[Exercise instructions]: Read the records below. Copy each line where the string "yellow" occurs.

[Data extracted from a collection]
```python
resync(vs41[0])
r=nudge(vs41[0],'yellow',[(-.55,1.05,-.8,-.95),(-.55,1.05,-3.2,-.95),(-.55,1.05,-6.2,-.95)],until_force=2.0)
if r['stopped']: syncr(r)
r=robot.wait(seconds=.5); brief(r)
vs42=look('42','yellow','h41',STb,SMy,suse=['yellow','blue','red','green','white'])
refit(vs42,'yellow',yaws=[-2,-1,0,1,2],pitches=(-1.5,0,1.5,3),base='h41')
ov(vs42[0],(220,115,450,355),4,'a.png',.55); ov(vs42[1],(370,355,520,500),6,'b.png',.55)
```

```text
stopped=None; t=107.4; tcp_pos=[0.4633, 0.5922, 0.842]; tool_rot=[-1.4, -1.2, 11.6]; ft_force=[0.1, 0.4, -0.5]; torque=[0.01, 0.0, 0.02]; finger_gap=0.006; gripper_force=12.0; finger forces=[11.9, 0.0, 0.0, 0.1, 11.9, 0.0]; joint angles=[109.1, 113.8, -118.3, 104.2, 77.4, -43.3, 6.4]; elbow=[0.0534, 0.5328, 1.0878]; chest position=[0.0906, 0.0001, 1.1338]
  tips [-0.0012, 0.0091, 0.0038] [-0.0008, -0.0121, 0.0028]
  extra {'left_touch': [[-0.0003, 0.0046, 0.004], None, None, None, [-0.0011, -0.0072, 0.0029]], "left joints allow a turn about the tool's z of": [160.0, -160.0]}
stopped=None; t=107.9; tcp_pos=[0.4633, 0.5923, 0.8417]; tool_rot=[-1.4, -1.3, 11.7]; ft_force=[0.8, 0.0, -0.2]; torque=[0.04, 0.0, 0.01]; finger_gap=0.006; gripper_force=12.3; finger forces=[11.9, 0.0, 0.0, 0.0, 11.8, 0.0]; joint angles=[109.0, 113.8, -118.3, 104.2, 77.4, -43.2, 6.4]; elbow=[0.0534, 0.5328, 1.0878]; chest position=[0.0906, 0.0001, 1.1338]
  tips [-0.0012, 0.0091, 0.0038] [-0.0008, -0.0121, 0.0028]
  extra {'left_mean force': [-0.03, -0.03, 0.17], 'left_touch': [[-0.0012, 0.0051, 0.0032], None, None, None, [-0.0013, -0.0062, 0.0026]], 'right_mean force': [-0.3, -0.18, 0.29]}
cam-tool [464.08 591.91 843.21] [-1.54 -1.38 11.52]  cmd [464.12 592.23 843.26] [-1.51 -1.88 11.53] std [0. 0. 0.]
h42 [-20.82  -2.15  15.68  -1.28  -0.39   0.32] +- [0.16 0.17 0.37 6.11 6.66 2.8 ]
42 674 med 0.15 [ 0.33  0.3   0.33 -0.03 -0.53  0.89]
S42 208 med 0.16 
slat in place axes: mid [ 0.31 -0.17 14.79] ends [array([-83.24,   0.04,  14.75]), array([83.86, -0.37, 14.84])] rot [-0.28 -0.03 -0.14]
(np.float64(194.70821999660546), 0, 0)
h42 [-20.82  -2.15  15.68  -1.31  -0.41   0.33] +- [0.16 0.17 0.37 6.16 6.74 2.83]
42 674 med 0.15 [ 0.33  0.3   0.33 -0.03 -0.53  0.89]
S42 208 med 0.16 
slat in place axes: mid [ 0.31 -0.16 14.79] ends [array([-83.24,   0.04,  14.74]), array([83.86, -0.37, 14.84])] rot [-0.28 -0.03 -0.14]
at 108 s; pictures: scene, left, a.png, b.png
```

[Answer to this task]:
r=nudge(vs41[0],'yellow',[(-.55,1.05,-.8,-.95),(-.55,1.05,-3.2,-.95),(-.55,1.05,-6.2,-.95)],until_force=2.0)
vs42=look('42','yellow','h41',STb,SMy,suse=['yellow','blue','red','green','white'])
refit(vs42,'yellow',yaws=[-2,-1,0,1,2],pitches=(-1.5,0,1.5,3),base='h41')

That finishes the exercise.